To the list of dire projections about the impact of COVID-19 on college athletics, Mountain West Conference commissioner Craig Thompson sounded his own chilling alarm Monday.
“The matter of the fact is, if there is no college football this fall there’s very little likelihood there will be any other sports because 85% of the revenue derived in college athletics comes from the sport of football,” Thompson said in a brief video released to the media by the conference office.
Scary stuff to be sure. As it was clearly intended to be.
But also maybe not completely applicable to the University of Hawaii, whose football team competes in the Mountain West while most of the Rainbow Wahine and Rainbow Warrior teams play in the Big West. Leagues apart, as it were.

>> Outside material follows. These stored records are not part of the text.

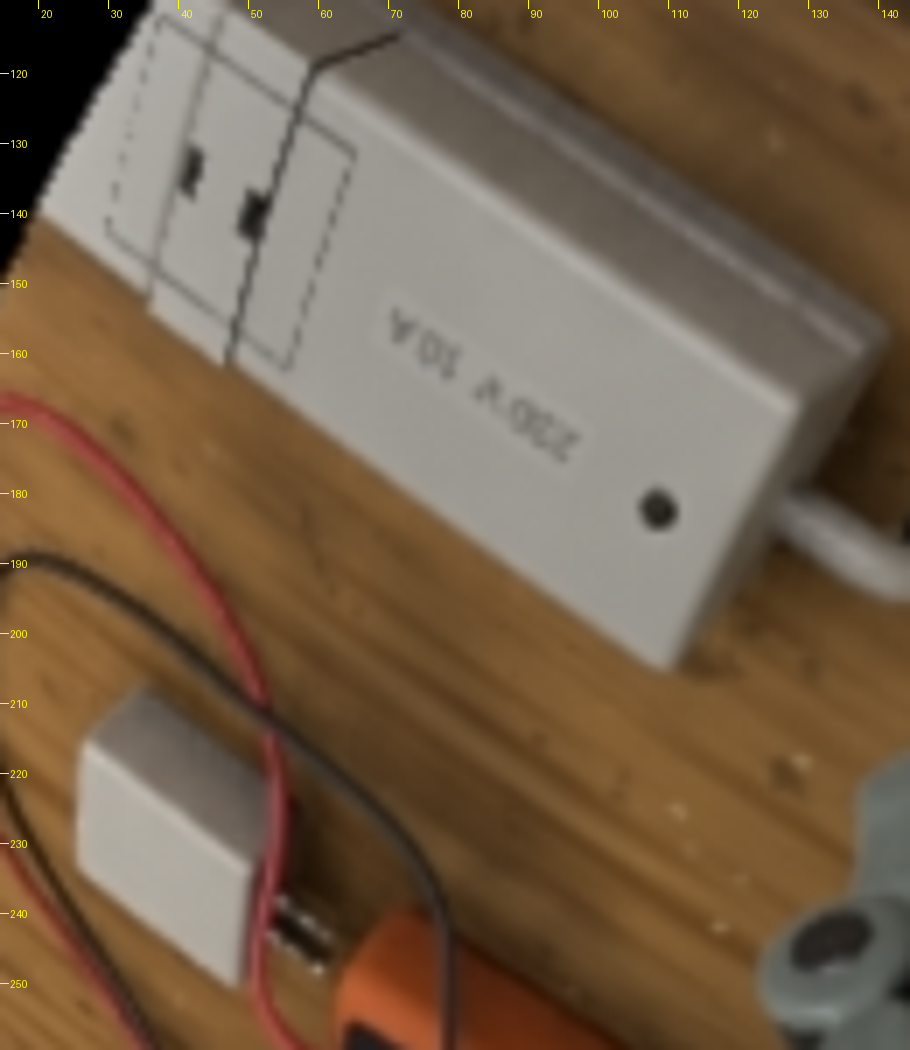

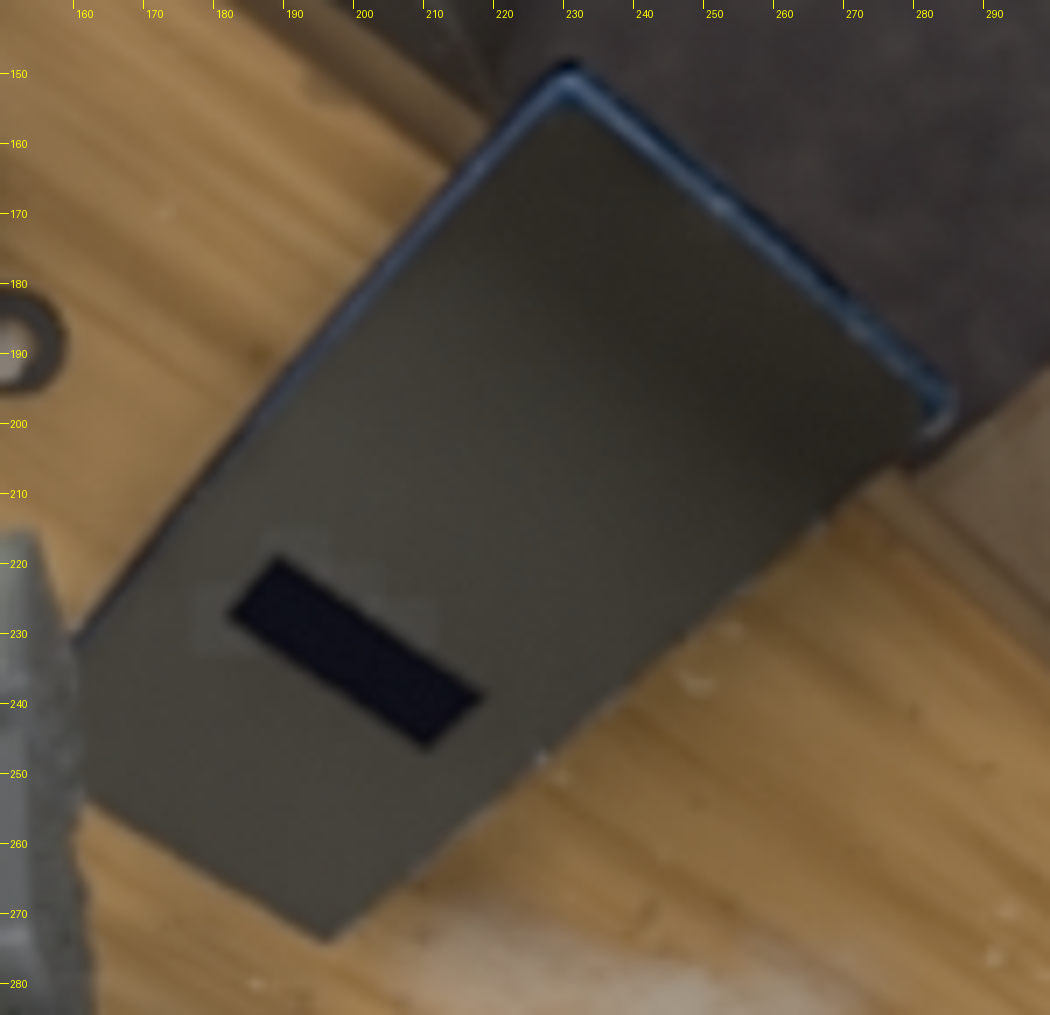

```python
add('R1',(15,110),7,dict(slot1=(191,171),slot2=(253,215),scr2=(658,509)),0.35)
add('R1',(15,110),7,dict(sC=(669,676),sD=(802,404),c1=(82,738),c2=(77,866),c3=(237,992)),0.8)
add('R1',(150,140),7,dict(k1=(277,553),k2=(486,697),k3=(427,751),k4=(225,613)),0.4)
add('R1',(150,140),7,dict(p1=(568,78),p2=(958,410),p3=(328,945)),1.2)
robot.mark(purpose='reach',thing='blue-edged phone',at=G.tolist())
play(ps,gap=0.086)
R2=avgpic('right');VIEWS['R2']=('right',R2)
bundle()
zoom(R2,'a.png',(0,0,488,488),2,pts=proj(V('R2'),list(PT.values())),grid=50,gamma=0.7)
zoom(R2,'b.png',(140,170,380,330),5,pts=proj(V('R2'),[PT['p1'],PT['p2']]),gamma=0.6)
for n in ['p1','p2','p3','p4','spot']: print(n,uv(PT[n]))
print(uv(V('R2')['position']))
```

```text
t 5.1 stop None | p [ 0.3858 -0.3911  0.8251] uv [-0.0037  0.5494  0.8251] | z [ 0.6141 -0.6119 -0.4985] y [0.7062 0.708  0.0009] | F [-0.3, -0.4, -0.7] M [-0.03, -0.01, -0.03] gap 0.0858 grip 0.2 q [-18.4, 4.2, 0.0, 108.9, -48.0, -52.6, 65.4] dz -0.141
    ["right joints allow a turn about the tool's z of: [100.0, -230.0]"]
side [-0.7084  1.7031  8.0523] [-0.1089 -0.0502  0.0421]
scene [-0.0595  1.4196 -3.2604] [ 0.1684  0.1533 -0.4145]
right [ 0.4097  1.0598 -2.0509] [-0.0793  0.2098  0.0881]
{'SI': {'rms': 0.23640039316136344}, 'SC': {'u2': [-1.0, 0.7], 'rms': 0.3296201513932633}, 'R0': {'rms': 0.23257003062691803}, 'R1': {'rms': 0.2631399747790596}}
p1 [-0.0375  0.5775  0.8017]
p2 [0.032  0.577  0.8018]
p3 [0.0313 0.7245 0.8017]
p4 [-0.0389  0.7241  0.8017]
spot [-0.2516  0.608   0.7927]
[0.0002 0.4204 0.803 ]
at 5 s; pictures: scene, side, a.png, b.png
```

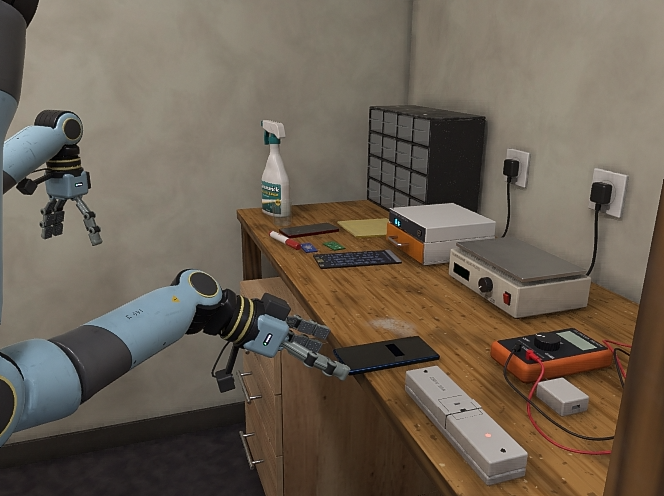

Football is UH’s biggest breadwinner, but at considerably less than 85% of the budget, even when you take in direct and indirect funding. The 85% figure seems to better describe the well-to-do Power 5 conference schools with mega-millions from TV contracts and lion’s share of the bowl and playoff money, than the mid-majors such as UH and its MWC peers, who get the table scraps.
Make no mistake about it, though, if a football season scheduled to kick off in 130 days isn’t at least played in some form, however abbreviated, even if it is conference games only sans at least some fans in the stands, there will be hemorrhage of red ink at UH and elsewhere.
And, if there is no football, presumably there would also be no Rainbow Wahine volleyball, the other fall revenue sport, which would be a double whammy at the bank.
But a financial reason to cancel the the remainder of the sports, even if there was a safe and healthy return for players and coaches? Hardly.
Unlike its brethren in the MWC, UH’s men’s volleyball and baseball teams generate revenue. They don’t turn a profit, but they do remarkably better than the vast majority of others across the country.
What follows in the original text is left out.